But suppose that instead of individuals presenting one character in differing intensities, two individuals breed together distinguished by characters which we know to be mutually exclusive, such as A and B. Here again we may speak of the individuals producing the gametes as A and B, and the resulting zygote as AB. What will AB be like? The population here again may consist of many like A and like B. These two forms may have been breeding together indiscriminately, and there may have been many or few of either type in the pedigree of either A or B.

Here again Galton applied his method with remarkable success. Referring to the progenitors of A and B, determining how many of each type there were in the direct pedigree of A and of B, he arrived at the same formula as before, with the simple difference that instead of expressing the probable average intensity of one character in several individuals, the prediction is given in terms of the probable number of A’s and B’s that would result on an average when particular A’s and B’s of known pedigree breed together.

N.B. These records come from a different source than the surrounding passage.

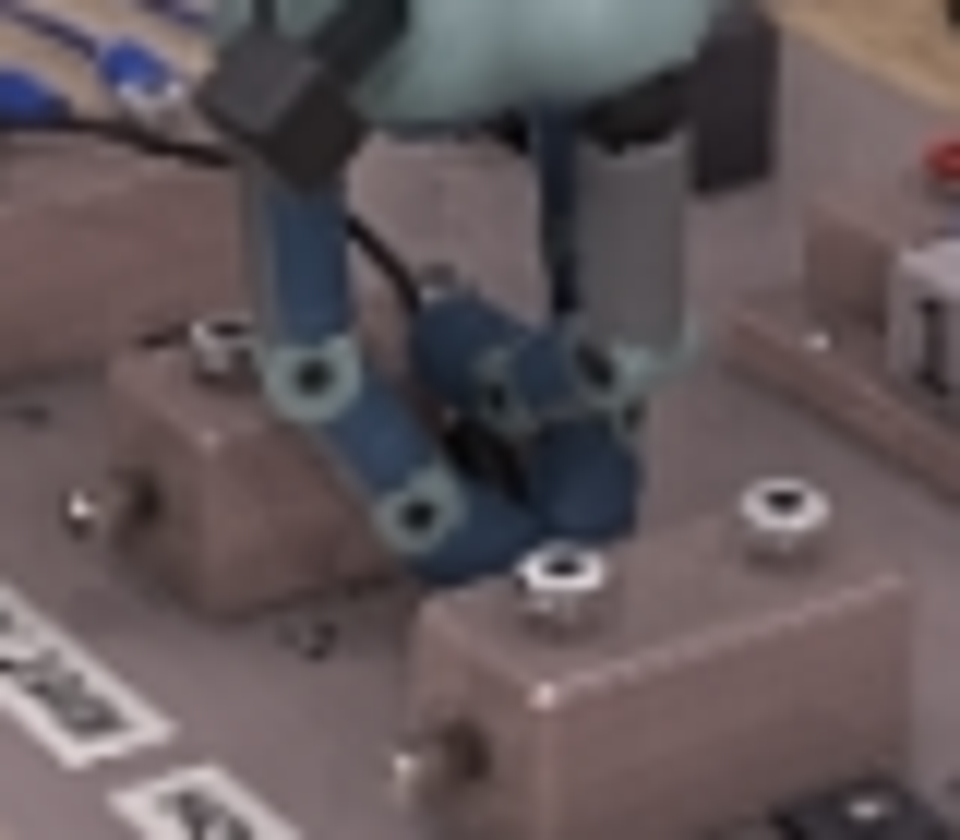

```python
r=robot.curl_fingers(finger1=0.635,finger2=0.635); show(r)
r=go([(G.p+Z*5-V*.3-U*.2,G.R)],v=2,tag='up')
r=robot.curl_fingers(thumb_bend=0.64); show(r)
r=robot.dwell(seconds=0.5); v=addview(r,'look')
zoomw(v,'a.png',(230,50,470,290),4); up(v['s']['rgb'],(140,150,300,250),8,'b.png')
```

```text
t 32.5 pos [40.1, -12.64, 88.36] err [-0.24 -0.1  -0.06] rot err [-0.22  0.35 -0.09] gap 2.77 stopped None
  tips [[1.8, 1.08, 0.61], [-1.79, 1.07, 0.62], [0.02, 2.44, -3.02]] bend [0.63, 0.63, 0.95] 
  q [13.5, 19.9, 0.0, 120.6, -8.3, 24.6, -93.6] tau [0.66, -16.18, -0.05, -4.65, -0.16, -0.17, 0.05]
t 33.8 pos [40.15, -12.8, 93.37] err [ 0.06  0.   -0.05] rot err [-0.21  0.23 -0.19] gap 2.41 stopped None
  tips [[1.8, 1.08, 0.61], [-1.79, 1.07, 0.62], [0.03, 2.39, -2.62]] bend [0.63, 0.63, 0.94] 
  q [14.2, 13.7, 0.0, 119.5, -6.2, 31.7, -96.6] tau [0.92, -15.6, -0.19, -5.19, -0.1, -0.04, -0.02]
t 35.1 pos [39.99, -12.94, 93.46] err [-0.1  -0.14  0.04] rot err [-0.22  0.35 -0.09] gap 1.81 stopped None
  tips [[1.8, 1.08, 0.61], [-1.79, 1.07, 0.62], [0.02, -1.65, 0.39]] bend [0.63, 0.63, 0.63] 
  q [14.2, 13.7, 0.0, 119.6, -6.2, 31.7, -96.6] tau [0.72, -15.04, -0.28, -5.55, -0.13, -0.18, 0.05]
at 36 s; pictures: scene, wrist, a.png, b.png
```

The law as Galton gives it is as follows:—

“It is that the two parents contribute between them on the average one-half, or (0·5) of the total heritage of the offspring; the four grandparents, one-quarter, or (0·5)²; the eight great-grandparents, one-eighth, or (0·5)³, and so on. Then the sum of the ancestral contributions is expressed by the series

{(0·5) + (0·5)² + (0·5)³, &c.},

which, being equal to 1, accounts for the whole heritage.”

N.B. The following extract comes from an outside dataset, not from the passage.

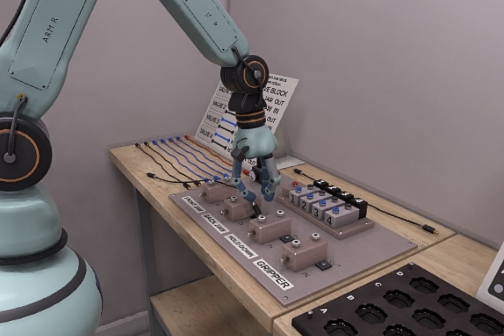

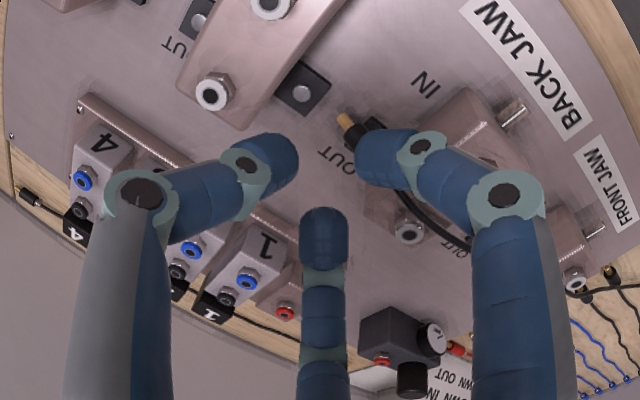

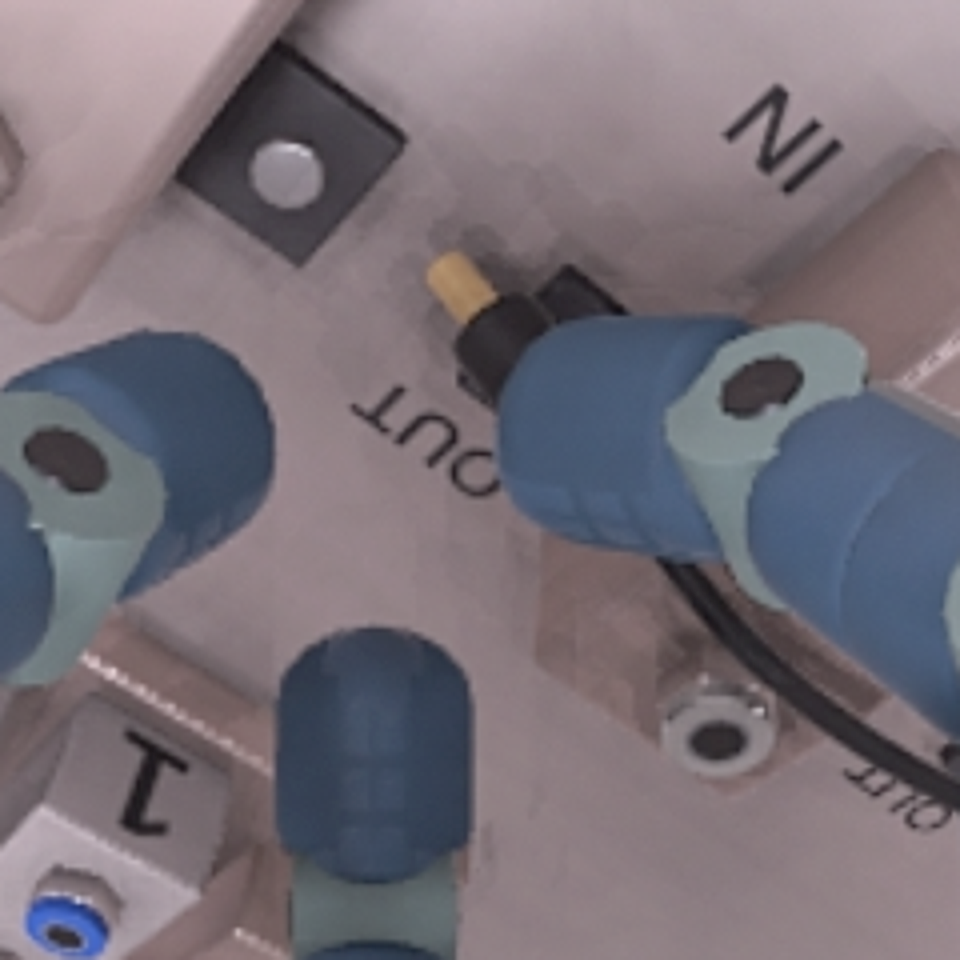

In the former case where A and a are characters which can be denoted by reference to a common scale, the law assumes of course that the inheritance will be, to use Galton’s term, blended, namely that the zygote resulting from the union of A with a will on the average be more like a than if A had been united with A; and conversely that an Aa zygote will on the average be more like A than an aa zygote would be.

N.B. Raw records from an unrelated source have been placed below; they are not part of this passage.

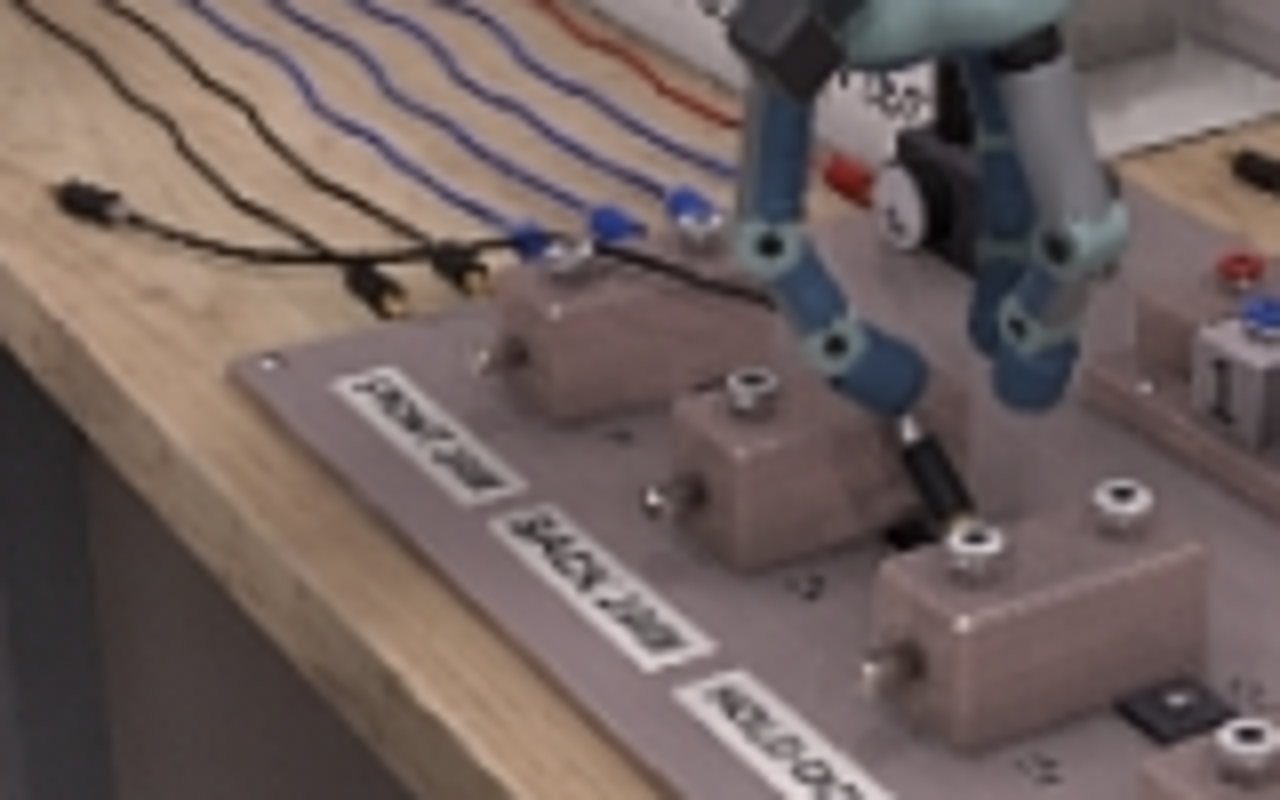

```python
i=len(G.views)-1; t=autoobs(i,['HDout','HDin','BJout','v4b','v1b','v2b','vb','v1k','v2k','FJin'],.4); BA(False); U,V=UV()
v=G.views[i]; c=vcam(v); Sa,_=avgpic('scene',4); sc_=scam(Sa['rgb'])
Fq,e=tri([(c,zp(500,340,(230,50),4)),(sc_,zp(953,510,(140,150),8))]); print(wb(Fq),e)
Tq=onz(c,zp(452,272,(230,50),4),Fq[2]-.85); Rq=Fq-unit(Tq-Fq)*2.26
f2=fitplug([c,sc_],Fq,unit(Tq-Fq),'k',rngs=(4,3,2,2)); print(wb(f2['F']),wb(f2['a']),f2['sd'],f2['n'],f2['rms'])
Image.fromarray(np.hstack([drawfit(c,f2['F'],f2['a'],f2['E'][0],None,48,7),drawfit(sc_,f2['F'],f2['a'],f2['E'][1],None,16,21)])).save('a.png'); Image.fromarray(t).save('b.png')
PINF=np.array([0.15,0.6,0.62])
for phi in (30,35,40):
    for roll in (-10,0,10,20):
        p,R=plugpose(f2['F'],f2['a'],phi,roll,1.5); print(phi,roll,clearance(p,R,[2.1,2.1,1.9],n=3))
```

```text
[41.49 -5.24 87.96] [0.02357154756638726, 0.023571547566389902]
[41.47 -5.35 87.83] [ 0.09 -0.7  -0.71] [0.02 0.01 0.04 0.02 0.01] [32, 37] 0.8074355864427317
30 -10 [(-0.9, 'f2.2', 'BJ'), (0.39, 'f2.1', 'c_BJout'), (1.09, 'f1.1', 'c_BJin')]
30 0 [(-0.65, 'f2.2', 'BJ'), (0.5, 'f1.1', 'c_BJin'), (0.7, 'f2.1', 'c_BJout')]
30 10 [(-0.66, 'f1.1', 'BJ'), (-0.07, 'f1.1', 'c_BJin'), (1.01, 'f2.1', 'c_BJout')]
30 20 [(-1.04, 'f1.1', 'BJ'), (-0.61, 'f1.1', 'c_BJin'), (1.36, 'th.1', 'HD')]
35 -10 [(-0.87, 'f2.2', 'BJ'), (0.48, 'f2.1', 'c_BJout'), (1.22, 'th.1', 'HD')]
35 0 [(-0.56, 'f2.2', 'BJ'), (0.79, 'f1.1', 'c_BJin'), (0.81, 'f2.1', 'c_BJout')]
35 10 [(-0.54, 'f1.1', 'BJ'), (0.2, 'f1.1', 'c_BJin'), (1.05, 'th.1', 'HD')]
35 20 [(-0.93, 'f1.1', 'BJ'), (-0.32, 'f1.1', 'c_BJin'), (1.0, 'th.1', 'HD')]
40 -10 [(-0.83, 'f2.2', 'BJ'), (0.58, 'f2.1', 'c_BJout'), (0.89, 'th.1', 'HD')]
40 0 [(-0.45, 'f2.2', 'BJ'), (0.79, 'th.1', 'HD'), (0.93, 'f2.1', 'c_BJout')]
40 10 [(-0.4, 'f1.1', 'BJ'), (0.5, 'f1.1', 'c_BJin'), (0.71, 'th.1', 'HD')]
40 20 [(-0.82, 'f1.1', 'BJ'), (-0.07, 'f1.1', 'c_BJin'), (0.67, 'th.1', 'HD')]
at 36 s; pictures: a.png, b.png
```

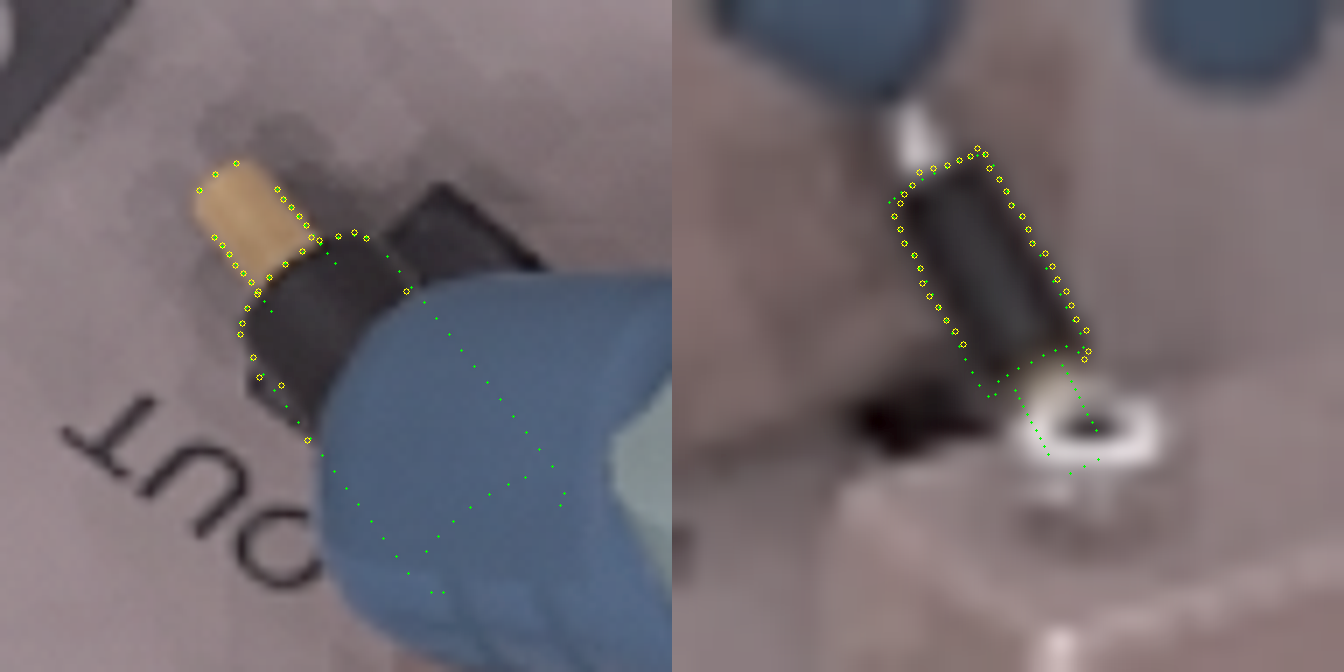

But in the case of A’s and B’s, which are assumed to be mutually exclusive characters, we cannot speak of blending, but rather, to use Galton’s term, of alternative inheritance.

Pearson, finding that the law whether formulated thus, or in the modified form in which he restated it[16], did not express the phenomena of alternative inheritance known to him with sufficient accuracy to justify its strict application to them, and also on general grounds, proposed that the phenomena of blended and alternative inheritance should be treated apart—a suggestion[17] the wisdom of which can scarcely be questioned.

Now the law thus imperfectly set forth and every modification of it is incomplete in one respect. It deals only with the characters of the resulting zygotes and predicates nothing in regard to the gametes which go to form them. A good prediction may be made as to any given group of zygotes, but the various possible constitutions of the gametes are not explicitly treated.